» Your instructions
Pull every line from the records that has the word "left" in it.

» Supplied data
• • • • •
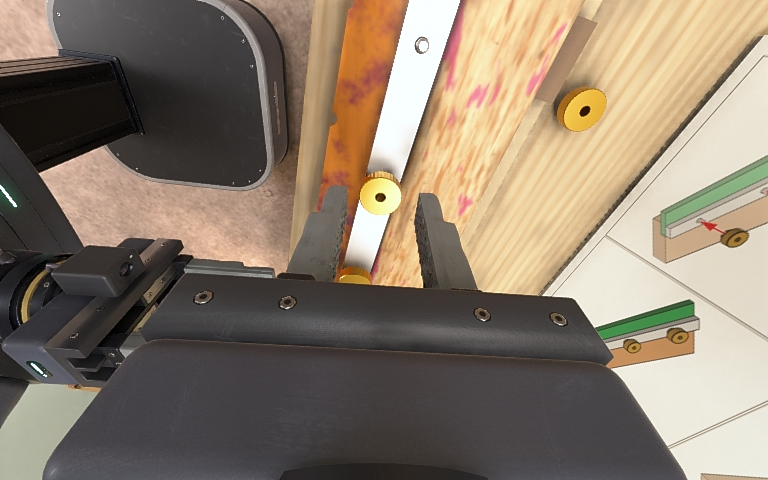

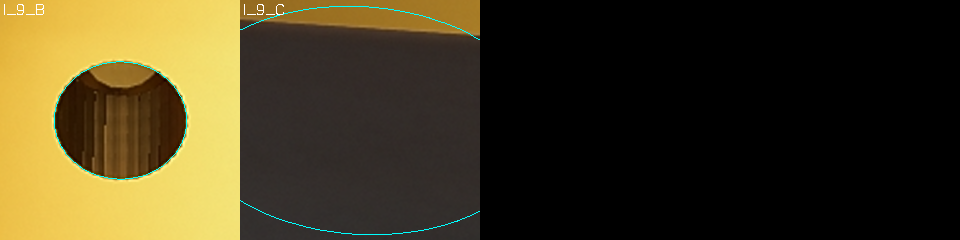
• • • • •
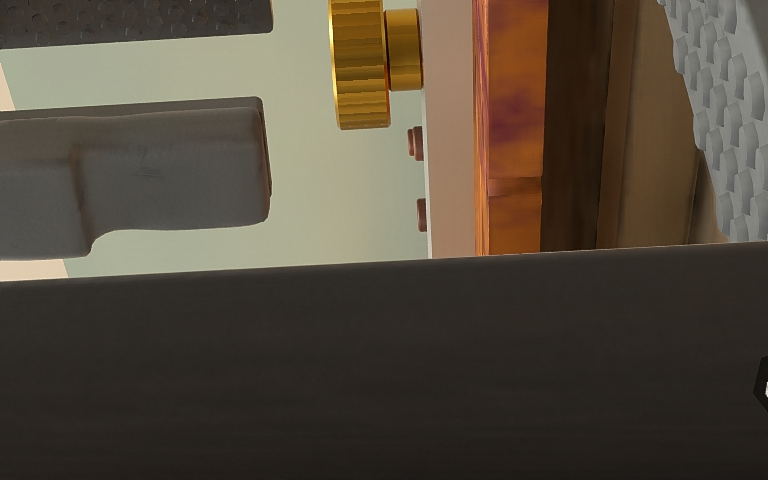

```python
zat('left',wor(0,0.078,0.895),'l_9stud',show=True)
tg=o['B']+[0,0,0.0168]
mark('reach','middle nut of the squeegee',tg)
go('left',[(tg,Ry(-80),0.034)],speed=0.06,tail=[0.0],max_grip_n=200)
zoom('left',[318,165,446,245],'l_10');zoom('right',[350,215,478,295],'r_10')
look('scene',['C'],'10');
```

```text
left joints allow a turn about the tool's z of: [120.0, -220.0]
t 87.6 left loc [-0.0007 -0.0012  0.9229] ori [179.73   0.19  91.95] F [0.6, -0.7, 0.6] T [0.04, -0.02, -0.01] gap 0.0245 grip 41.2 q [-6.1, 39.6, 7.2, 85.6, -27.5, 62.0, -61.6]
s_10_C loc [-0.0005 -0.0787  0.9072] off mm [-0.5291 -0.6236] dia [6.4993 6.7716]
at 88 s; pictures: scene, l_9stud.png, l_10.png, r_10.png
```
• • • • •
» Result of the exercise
zat('left',wor(0,0.078,0.895),'l_9stud',show=True)
go('left',[(tg,Ry(-80),0.034)],speed=0.06,tail=[0.0],max_grip_n=200)
zoom('left',[318,165,446,245],'l_10');zoom('right',[350,215,478,295],'r_10')
left joints allow a turn about the tool's z of: [120.0, -220.0]
t 87.6 left loc [-0.0007 -0.0012  0.9229] ori [179.73   0.19  91.95] F [0.6, -0.7, 0.6] T [0.04, -0.02, -0.01] gap 0.0245 grip 41.2 q [-6.1, 39.6, 7.2, 85.6, -27.5, 62.0, -61.6]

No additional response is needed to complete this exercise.